To study the protecting effects of dexamethasone on ileum mucosa injury of rats with severe acute pancreatitis (SAP).Methods:
The SAP rats were prepared by improved Aho's methods. The plasma endotoxin and inflammatory mediators in serum were determined. The rat mortality, pathological changes of terminal ileum, nuclear factor kappa B (NF-κB), apoptotic indexes, and apoptotic related protein expression were observed.Results:
The plasma endotoxin, inflammatory mediators, and NF-κB protein expression as well as pathological scores of the treatment group of ileum mucosa were lower than those of the model group at different time points.
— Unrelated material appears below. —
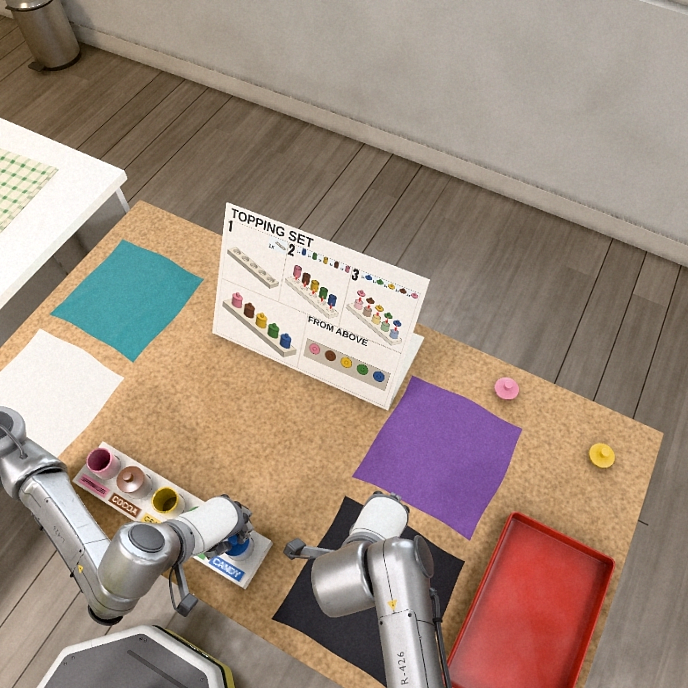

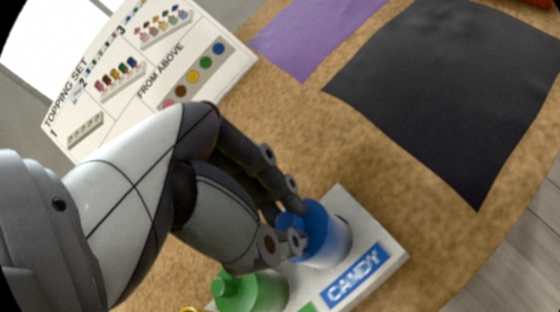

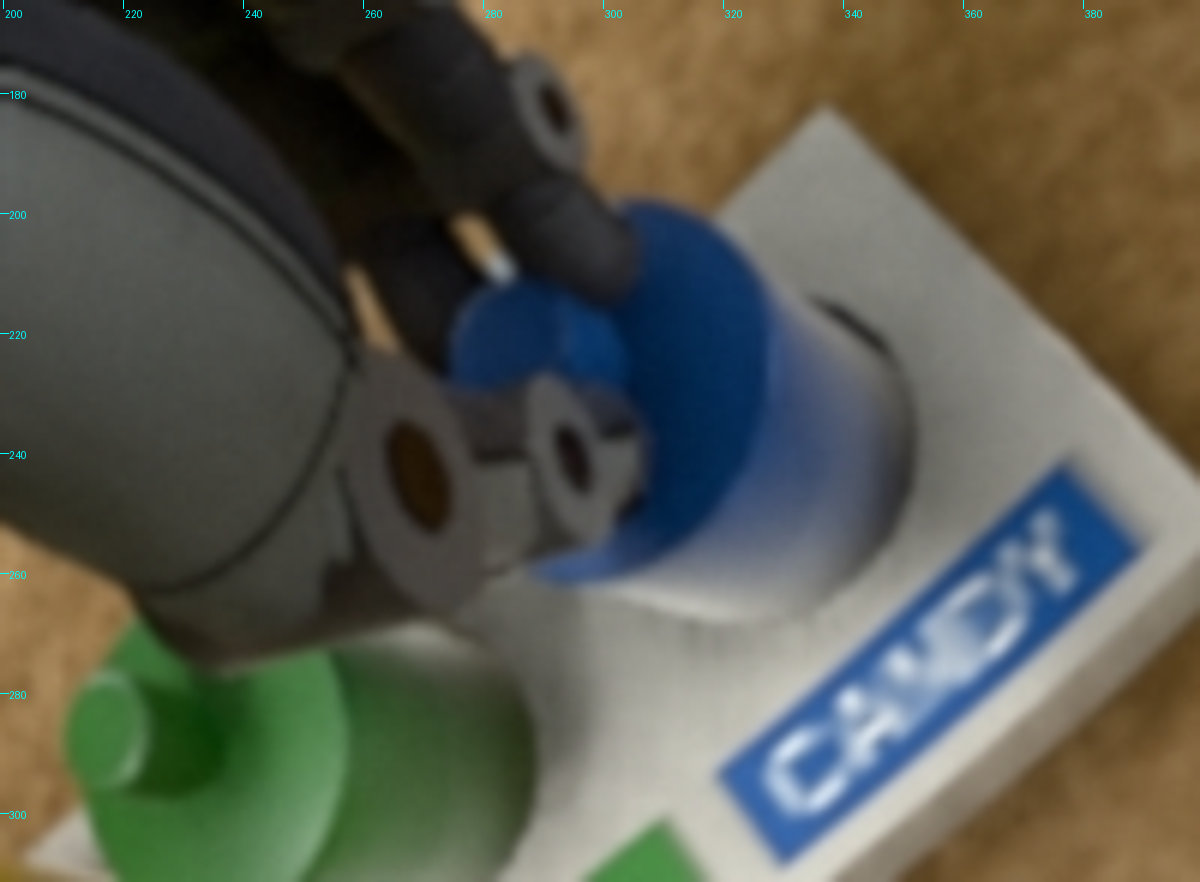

P selectin in model group significantly exceeded the dexamethasone treatment group at 3 and 6 hours (P < 0.01, P < 0.05). Caspase-3 protein expression in dexamethasone treatment group significantly exceeded the model group at 3 and 6 hours (P < 0.05), and apoptotic indexes were higher than those of the model group at 6 hours (P < 0.05), but Bax protein has shown no marked difference among groups.Conclusions:
Dexamethasone can reduce the endotoxin level and inflammatory mediators and down-regulate NF-κB protein expression of ileum mucosa, and ileum mucosa epithelial cell apoptosis induction was involved as well. The tissue microarrays technique is of advantage in SAP study.